ステンレスやコーティング素材では、細かい傷が付く原因になります。
また、重曹を使った後は必ず水拭きを行い、白い粉残りを防ぐことが重要です。
粉残りは見た目だけでなく、新たな汚れの付着原因にもなります。
重曹と他の洗剤との上手な使い分け
重曹は日常掃除向きですが、すべての油汚れを任せるのは現実的ではありません。
軽い汚れは重曹、やや頑固な汚れは弱アルカリ性洗剤、どうしても落ちない汚れは強アルカリ性洗剤、というように役割分担をすると掃除が効率化します。

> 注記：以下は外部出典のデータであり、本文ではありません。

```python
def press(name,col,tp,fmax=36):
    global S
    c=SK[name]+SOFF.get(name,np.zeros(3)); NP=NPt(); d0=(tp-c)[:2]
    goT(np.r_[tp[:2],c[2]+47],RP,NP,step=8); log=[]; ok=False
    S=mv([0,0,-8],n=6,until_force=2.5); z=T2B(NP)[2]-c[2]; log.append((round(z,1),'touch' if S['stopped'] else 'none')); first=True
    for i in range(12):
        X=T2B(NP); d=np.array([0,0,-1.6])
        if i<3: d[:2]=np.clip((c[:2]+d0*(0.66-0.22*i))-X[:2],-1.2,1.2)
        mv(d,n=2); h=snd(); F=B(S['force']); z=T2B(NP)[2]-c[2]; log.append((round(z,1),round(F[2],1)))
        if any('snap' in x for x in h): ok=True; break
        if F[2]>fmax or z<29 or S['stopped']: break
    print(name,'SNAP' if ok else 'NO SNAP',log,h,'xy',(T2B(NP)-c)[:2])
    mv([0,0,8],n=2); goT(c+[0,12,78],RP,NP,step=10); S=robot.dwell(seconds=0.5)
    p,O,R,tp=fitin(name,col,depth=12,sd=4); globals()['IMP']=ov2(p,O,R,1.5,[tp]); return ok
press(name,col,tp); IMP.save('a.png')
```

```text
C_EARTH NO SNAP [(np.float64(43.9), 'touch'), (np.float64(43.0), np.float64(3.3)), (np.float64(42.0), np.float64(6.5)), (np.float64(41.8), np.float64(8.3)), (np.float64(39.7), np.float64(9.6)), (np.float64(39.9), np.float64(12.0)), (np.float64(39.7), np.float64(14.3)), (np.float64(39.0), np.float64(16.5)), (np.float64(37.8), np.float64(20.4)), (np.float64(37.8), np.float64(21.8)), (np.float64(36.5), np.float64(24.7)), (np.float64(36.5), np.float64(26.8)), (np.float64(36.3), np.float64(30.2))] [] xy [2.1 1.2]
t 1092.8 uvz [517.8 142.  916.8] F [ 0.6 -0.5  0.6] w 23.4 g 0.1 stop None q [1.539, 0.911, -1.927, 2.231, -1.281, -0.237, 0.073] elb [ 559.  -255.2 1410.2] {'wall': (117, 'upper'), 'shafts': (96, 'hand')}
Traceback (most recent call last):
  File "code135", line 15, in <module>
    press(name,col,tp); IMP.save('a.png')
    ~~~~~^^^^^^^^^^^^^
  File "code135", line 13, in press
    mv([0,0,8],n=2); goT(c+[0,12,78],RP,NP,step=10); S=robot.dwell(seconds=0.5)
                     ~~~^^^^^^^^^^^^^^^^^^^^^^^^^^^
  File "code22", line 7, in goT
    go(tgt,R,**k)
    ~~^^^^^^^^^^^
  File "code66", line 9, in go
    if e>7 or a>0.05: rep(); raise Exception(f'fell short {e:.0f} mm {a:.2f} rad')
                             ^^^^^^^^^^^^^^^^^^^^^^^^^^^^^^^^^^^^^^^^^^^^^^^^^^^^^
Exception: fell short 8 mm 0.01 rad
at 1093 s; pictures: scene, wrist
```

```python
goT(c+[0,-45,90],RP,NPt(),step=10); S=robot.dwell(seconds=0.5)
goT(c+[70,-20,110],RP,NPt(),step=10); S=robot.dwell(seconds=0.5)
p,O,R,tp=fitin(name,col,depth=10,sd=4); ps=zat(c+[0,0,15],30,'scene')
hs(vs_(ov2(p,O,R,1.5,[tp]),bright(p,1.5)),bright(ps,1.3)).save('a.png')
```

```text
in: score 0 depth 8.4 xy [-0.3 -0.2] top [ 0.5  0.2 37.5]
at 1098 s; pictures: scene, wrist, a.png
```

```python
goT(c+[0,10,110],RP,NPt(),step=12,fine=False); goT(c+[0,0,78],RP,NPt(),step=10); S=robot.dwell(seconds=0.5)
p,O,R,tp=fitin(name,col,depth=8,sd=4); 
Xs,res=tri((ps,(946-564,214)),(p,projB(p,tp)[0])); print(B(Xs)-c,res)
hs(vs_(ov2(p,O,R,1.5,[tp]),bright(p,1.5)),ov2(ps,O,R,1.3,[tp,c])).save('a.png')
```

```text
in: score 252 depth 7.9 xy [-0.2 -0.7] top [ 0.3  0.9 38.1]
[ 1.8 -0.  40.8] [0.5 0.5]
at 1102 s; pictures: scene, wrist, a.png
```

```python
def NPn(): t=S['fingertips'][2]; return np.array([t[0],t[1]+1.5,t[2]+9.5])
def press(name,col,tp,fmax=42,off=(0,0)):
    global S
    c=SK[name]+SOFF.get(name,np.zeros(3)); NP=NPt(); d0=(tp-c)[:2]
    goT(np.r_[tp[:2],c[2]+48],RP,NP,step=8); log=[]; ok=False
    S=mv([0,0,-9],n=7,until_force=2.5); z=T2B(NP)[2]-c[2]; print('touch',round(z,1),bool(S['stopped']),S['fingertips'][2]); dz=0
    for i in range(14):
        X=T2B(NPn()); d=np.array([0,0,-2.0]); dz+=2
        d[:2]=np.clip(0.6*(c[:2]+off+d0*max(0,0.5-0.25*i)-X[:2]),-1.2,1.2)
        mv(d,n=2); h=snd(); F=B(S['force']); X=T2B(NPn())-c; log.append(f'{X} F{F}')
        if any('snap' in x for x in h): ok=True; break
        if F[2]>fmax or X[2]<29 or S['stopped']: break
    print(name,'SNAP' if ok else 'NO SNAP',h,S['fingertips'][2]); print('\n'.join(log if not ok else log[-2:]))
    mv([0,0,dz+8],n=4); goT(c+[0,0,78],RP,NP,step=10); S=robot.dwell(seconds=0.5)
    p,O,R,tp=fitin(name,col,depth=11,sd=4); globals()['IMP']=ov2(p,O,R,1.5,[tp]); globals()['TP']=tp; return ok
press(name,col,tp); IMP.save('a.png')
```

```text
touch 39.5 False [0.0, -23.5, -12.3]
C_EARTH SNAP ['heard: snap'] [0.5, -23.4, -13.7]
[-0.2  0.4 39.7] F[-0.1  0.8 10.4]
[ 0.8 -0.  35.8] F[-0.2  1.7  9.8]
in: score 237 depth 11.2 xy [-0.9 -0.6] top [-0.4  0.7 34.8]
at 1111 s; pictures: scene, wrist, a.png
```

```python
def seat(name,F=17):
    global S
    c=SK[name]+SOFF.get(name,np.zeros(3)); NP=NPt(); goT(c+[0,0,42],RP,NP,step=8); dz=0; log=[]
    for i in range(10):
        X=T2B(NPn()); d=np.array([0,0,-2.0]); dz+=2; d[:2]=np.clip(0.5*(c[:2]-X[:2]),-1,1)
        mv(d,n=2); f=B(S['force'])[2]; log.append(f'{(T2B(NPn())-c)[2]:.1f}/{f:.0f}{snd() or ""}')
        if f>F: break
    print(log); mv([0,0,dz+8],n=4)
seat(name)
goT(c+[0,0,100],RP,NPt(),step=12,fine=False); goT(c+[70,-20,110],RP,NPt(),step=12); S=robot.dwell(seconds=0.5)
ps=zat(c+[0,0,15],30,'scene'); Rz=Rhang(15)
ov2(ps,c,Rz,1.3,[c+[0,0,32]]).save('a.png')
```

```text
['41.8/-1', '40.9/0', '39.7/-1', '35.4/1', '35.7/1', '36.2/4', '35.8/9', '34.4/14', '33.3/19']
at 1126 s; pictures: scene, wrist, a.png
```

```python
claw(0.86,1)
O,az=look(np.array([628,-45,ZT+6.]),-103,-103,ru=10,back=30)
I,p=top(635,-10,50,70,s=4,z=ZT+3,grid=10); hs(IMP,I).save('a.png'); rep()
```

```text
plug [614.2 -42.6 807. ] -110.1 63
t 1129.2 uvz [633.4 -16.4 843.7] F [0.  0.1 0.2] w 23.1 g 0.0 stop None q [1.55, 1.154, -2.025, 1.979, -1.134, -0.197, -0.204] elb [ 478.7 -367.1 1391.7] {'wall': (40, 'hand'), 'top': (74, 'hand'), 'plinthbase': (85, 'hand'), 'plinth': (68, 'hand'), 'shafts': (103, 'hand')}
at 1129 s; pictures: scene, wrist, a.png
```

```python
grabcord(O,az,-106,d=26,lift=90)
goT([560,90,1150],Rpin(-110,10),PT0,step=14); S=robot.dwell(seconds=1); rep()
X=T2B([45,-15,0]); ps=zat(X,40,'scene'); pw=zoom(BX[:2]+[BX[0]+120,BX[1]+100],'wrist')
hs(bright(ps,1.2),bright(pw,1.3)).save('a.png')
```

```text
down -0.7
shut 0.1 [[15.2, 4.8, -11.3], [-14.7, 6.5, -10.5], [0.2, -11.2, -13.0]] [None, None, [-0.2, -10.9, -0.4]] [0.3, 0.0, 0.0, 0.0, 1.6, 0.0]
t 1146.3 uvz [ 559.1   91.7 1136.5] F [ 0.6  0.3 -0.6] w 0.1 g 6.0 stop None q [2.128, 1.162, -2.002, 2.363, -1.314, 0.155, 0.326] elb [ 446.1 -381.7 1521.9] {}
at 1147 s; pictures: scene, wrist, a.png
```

重曹を「メイン」ではなく「ベース」として使う意識が重要です。
重曹掃除を習慣化するコツ
重曹掃除を続けるためには、完璧を目指さないことが大切です。
毎回ピカピカにしようとすると負担になりますが、「今日はコンロ周りだけ」「今日は壁をサッと拭く」など、小さな掃除を積み重ねることで、結果的にキッチン全体がきれいに保たれます。
重曹水を常備しておくだけでも、掃除のハードルは大きく下がります。
重曹はキッチン周り油汚れ対策の土台になる
キッチン周りの油汚れは、溜めてしまうと一気に手間が増えます。
重曹を使った日常的な掃除を取り入れることで、強い洗剤に頼る場面を減らすことができます。
無理なく続けられる重曹掃除を習慣化することで、キッチン周りは常に扱いやすい状態を保てるようになります。